For each defined config (in our earlier example, we used the names from four CMIP6 models), we can (and should!) vary the model response. This gives us our climate uncertainty. There are two types: climate_configs and species_configs. As with the state variables, they are attributes of the FAIR instance, and implemented as xarray Datasets.

Climate configs

climate_configs define the behaviour of the energy balance model and contain the following variables:

  • ocean_heat_transfer

  • ocean_heat_capacity

  • deep_ocean_efficacy

  • forcing_4co2

  • stochastic_run

  • sigma_eta

  • sigma_xi

  • gamma_autocorrelation

  • seed

They can be filled in for example using:

fill(f.climate_configs["ocean_heat_capacity"], [2.92, 11.28, 73.25], config='UKESM')

The API reference for the energy_balance_model explains more.

Species configs

species_configs define the behaviour of individual species: most variables have a species dimension, some also have a gasbox dimension. It contains the following variables:

  • tropospheric_adjustment

  • forcing_efficacy

  • forcing_temperature_feedback

  • forcing_scale

  • partition_fraction

  • unperturbed_lifetime

  • molecular_weight

  • baseline_concentration

  • iirf_0

  • iirf_airborne

  • iirf_uptake

  • iirf_temperature

  • baseline_emissions

  • g0

  • g1

  • concentration_per_emission

  • forcing_reference_concentration

  • greenhouse_gas_radiative_efficiency

  • contrails_radiative_efficiency

  • erfari_radiative_efficiency

  • h2o_stratospheric_factor

  • lapsi_radiative_efficiency

  • land_use_cumulative_emissions_to_forcing

  • ozone_radiative_efficiency

  • aci_scale

  • aci_shape

  • cl_atoms

  • br_atoms

  • fractional_release

  • ch4_lifetime_chemical_sensitivity

  • lifetime_temperature_sensitivity

There are a lot of things that can be modified here. If you want to use default values for your defined species, you can use:

f.fill_species_configs()

To override a default (or to fill it in if you didn’t use fill_species_configs()), modify the xarray directly or use fill():

fill(f.species_configs["aci_shape"], 0.0370, config='UKESM', specie='Sulfur')

Run

As simple as:

f.run()

The outputs are stored in the xarray attributes. For example, if you ran emissions-driven, you should (if everything worked) find concentrations in f.concentration calculated for species that were declared as greenhouse gases. And vice versa: FaIR will automatically back-calculate emissions where greenhouse gas concentrations are provided, if you set up your run this way.

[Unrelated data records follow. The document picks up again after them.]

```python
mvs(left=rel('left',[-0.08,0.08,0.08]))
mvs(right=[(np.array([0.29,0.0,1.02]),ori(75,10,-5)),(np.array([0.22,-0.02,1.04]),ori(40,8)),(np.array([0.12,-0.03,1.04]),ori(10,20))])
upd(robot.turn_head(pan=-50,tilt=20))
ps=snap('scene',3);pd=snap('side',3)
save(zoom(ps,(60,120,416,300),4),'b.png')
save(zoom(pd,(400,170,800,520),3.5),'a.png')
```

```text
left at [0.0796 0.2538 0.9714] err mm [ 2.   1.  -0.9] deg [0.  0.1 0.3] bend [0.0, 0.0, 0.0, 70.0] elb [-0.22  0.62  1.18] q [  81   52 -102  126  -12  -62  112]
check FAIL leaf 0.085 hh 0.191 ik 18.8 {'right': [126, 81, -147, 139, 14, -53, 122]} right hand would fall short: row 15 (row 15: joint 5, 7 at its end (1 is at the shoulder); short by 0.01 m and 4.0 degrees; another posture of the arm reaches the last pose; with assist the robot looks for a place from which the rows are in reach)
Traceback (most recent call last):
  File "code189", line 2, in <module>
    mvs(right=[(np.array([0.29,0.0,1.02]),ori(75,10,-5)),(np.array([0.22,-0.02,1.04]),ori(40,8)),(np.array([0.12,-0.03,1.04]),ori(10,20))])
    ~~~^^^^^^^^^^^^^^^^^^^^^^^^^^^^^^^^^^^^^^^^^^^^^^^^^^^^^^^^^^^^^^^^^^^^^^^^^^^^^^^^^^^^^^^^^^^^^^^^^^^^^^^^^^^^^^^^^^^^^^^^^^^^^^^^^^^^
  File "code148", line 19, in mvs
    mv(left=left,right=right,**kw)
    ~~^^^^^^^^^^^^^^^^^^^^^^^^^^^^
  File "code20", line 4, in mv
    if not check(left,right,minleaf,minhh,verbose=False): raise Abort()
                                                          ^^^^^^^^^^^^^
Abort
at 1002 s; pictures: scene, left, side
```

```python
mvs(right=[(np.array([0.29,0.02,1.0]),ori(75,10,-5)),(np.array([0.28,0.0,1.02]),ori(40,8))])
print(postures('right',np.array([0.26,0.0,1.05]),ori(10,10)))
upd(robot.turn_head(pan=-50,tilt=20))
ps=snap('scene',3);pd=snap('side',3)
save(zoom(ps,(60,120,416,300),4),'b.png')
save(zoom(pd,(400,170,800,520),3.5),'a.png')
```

If you find unexpected NaNs in your outputs, it’s likely that something wasn’t initialised in the above steps. Take a look at the Examples for workflows that should reproduce. If you can’t figure it out and think it should work, raise an issue.

Glossary

ECS

The equilibrium climate sensitivity (ECS) is the long-term equilibrium global mean surface temperature response to a doubling of pre-industrial atmospheric CO2 concentrations with all other forcers fixed at pre-industrial. It is a measure of long-term sensitivity of climate.

TCR

The transient climate response (TCR) is the global mean surface temperature change at the point where double pre-industrial atmospheric CO2 concentration is reached in an experiment where CO2 concentration is increased at a compound rate of 1% per year and all other forcers fixed at pre-industrial. This is around 69.7 years (many models use 70 years). It is a measure of both long-term sensitivity of climate and medium-term rate of climate response.